The world fades to black, and my last thought is that I should have known better than to trust a monster in a mask.

Chapter 26

Lola looks small in the cell, curled on her side like a broken doll. Something twists in my chest watching her—something that has no place in tonight's performance. The Reapers are watching through the cameras, evaluating every move. I can't show weakness. Not now.

I check her breathing for the third time. The chloroform might have been too much for someone her size, but backing out wasn't an option. Not with Rick Kemper making his own moves, sending those photos of her mother. He thinks he's ahead of the game. He has no idea what's waiting in this chamber.

The monitors cast blue light across her face. Even unconscious, she's got that stubborn set to her jaw. That's what drew me to her first—not just her beauty, but that quiet defiance. The way she surrendered in the garden maze but kept that spark of fight. The way she let me claim her in front of the Reapers but never fully broke.

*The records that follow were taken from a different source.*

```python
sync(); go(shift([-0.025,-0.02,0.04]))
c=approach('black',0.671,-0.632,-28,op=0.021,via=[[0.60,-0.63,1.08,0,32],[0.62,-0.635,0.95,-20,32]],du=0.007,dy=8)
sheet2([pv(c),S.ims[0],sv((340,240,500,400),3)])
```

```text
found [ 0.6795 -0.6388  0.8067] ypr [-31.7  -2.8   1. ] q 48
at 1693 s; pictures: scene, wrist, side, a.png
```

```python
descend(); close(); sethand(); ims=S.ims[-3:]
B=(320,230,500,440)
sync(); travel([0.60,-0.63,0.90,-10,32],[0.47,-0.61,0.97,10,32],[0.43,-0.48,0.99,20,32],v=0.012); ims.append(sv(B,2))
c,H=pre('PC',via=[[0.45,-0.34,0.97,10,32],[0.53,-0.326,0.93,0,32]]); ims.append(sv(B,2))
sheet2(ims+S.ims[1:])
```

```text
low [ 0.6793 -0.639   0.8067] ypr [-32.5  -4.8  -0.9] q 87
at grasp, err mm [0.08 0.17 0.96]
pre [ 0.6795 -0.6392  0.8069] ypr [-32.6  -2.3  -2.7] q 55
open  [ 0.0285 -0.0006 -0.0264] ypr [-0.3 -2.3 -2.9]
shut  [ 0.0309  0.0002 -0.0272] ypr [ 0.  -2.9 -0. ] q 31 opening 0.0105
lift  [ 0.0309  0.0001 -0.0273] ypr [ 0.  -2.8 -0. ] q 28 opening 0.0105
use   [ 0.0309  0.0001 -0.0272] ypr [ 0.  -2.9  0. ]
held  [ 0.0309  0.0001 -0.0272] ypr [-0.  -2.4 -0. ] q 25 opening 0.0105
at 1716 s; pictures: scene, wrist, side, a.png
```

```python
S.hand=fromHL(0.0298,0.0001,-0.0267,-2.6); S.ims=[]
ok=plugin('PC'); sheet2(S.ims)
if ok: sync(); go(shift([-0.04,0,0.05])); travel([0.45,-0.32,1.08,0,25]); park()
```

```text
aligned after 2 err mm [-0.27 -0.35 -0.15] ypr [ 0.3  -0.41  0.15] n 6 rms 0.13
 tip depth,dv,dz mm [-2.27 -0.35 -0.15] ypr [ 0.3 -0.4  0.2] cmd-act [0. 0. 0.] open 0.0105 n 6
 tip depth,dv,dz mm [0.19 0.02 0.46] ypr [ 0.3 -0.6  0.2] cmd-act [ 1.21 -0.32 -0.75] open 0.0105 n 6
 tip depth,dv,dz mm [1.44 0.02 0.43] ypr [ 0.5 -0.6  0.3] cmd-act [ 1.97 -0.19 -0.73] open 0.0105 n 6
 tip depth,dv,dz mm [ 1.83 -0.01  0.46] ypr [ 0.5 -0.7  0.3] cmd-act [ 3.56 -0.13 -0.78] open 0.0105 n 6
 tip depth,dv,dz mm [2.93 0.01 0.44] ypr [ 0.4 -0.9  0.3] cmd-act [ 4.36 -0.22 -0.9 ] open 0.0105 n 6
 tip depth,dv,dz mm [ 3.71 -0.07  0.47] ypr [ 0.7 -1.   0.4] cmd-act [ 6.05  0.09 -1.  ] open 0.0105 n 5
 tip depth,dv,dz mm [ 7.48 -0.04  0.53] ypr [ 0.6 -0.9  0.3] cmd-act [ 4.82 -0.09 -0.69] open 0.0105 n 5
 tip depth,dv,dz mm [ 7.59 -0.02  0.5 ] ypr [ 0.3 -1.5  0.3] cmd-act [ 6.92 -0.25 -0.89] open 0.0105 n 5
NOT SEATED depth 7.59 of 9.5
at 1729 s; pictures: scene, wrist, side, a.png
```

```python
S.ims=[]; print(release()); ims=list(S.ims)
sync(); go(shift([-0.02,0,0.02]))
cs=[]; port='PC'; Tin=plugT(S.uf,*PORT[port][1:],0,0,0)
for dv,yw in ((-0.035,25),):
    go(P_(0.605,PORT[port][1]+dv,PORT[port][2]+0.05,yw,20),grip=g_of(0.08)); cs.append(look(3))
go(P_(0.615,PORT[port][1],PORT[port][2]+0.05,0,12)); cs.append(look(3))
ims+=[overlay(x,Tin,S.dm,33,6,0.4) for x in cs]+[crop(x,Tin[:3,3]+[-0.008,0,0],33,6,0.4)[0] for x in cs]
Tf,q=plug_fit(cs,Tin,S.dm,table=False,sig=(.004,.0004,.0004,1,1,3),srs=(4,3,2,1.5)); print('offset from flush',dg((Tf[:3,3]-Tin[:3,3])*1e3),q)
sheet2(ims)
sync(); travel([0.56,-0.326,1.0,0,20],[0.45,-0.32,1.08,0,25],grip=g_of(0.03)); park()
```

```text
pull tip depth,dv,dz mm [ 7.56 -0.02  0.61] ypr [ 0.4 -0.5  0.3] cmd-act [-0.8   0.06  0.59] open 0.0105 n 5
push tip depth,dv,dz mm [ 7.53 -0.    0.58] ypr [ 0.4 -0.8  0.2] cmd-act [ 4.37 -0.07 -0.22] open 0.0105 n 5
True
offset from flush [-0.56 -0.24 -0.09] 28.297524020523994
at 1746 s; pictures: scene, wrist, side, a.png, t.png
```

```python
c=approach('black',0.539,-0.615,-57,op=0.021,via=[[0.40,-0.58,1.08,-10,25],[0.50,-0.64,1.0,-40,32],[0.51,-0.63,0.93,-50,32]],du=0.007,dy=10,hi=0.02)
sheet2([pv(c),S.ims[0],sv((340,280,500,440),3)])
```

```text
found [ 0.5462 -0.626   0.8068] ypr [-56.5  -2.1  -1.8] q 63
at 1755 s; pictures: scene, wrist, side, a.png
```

My little Duchess. Who would have thought she'd become more than just bait?

I've orchestrated everything perfectly—using our connection to lure her here, playing the possessive lover to hide my true purpose. The Reapers want Rick Kemper's blood. I want his suffering. But Lola... Lola's become the wild card I never expected.

She stirs, a soft sound escaping her lips. I straighten in my chair, hidden behind the two-way mirror. She'll be disoriented at first, then angry. Then terrified when she realizes where she is. The same chamber where she watched me torture Jack.

Part of me hopes she'll understand once it's over—that this was the only way to protect her from what's coming. Rick Kemper's games are more dangerous than she knows. But another part, the darker part that comes alive when she submits to me, wants her to enjoy this. To embrace the monster she's been dancing with.

A groan echoes through the speakers. Showtime.

I just hope she's strong enough to survive the truth about her father.

We secure her to the chair before consciousness fully returns. Each strap feels like a betrayal, but the Reapers are watching. Everything has to look real.

"Brody?" Her voice cracks as awareness returns. She fights against the restraints, anger cutting through the drug haze. "I trusted you! Show yourself!"

I step into the light, masked and silent. Everything about this moment needs to be perfect—for the cameras, for the Reapers, for what comes next.

"Quiet." My voice carries authority she hasn't heard before. "No names in here. Understand?"

She studies me through clouded eyes—black shirt, dark jeans, mask hiding any trace of the man she knows. Anysane person would be terrified. But my Duchess just watches, calculating even now.

Her hands tremble against the restraints, but it's from the chamber's cold, not fear. Everything in me wants to protect her from what's coming, but that's not what the Reapers want to see.

I lean close to the bars, voice dropping to barely a whisper. "Be compliant. I'll get you out of this. Trust me."

The slight tilt of her head tells me she understands. This is bigger than us now. If I wasn't the one doing this, it would be someone else. Someone who wouldn't care about keeping her safe.

She looks otherworldly in the chamber's harsh light, defiant even bound to the chair. I turn to the table of implements, making a show of selecting tools. "What comes next... you won't enjoy it."

The weight of my brother's broken body haunts every move. This initiation, this performance—it's all for him. For justice. But watching Lola's defiant eyes, I wonder if there'll be anything left to salvage between us after tonight. I pick up the first tool of torture.

"They think you're hiding something." I let the riding crop trace her legs.

She hisses at the first strike, still fighting through the drug haze. Even now, she's calculating, adapting. My perfect match in this twisted game.

I circle her like a predator, letting the leather tails whisper across her skin. Each touch is a message—hard enough to satisfy our audience, gentle enough to keep from marking her permanently. When I strike her face, it's all theater, no real force behind it.

"If it wasn't me," I breathe, close enough that only she can hear, "they'd show no mercy."

"Just keep me alive." Her whisper carries steel beneath the fear.

I force her legs apart, making a show of dominance for the cameras. She grabs the bars, knuckles white but spine straight. Even bound and exposed, she maintains that quiet dignity that first drew me to her.

The implements laid out on the table tell a story of pain, but I choose them carefully. Everything has to look worse than it is. Someone's streaming this to Rick Kemper right now, showing him exactly what his games have cost his daughter.

I catch the camera's red eye, making sure they know I see them watching. This performance isn't just for the Reapers anymore.

"Give Daddy a good show." The voice modulator makes me sound inhuman. Perfect.